Here we show that the ability of oxidized carbon particles to penetrate phospholipid bilayer membrane varies with the particle shapes, chemical functionalities on the particle surface, lipid compositions of the membrane and pH conditions. Among the similar surface charged oxidized carbon particles of spherical (oxidized carbon nanosphere, OCS), tubular (oxidized carbon nanotube, OCT), and sheet (oxidized graphene sheet, OGSh) morphologies, OCS possesses the highest levels of adhesion to lipid bilayer membrane and penetration into the cell-sized liposome. OCS preferably binds better to the disordered lipid bilayer membrane (consisting of 1,2-dioleoyl-sn-glycero-3-phosphatidylcholine) as compared to the ordered membrane (consisting of 1,2-dipalmitoyl-sn-glycero-3-phosphatidylcholine and cholesterol). The process of OCS-induced leak on the membrane is pH responsive and most pronounced under an acidic condition.

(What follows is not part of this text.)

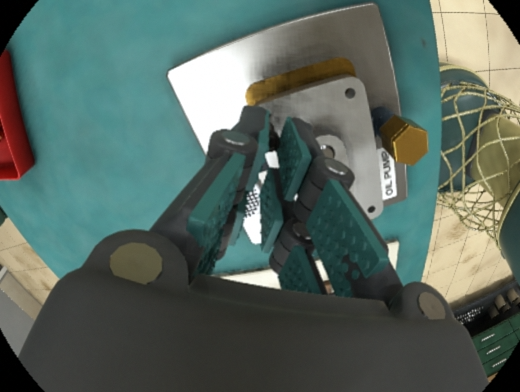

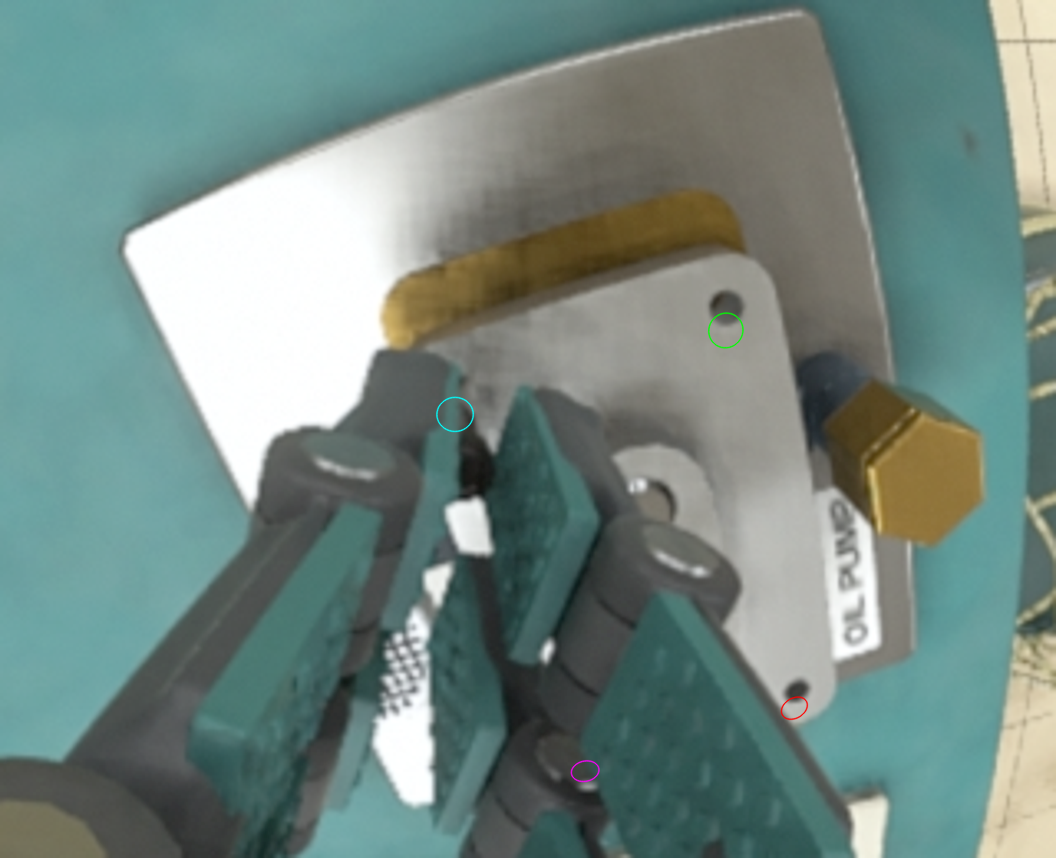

Covalently decorating the OCS's surface with poly(ethylene oxide) or (2-aminoethyl)trimethylammonium moieties decreases its ability to interact with the membrane. When used as carriers, OCSs can deliver curcumin into nucleus of A549 human lung cancer and human embryonic kidney cells, in contrast, curcumin molecules delivered by OCTs remain in the cytoplasm. OGShs cannot significantly enter cells and cannot induce noticeable cellular uptake of curcumin.

Shape Effect on Particle-Lipid Bilayer Membrane Association, Cellular Uptake, and Cytotoxicity.

Although computer simulation and cell culture experiments have shown that elongated spherical particles can be taken up into cells more efficiently than spherical particles, experimental investigation on effects of these different shapes over the particle-membrane association has never been reported. Therefore, whether the higher cellular uptake of an elongated spherical particles is a result of a better particle-membrane association as suggested by some calculation works or a consequence of its influence on other cellular trans-membrane components involved in particle translocation process, cannot be concluded. Here, we study the effect of particle shape on the particle-membrane interaction by monitoring the association between particles of various shapes and lipid bilayer membrane of artificial cell-sized liposomes. Among the three shaped lanthanide-doped NaYF4 particles, all with high shape purity and uniformity, similar crystal phase, and surface chemistry, the elongated spherical particle shows the highest level of membrane association, followed by the spherical particle with a similar radius, and the hexagonal prism-shaped particle, respectively. The free energy of membrane curvature calculated based on a membrane indentation induced by a particle association indicates that among the three particle shapes, the elongated spherical particle give the most stable membrane curvature. The elongated spherical particles show the highest cellular uptake into cytosol of human melanoma (A-375) and human liver carcinoma (HepG2) cells when observed through a confocal laser scanning fluorescence microscope. Quantitative study using flow cytometry also gives the same result. The elongated spherical particles also possess the highest cytotoxicity in A-375 and normal skin (WI-38) cell lines, comparing to the other two shaped particles.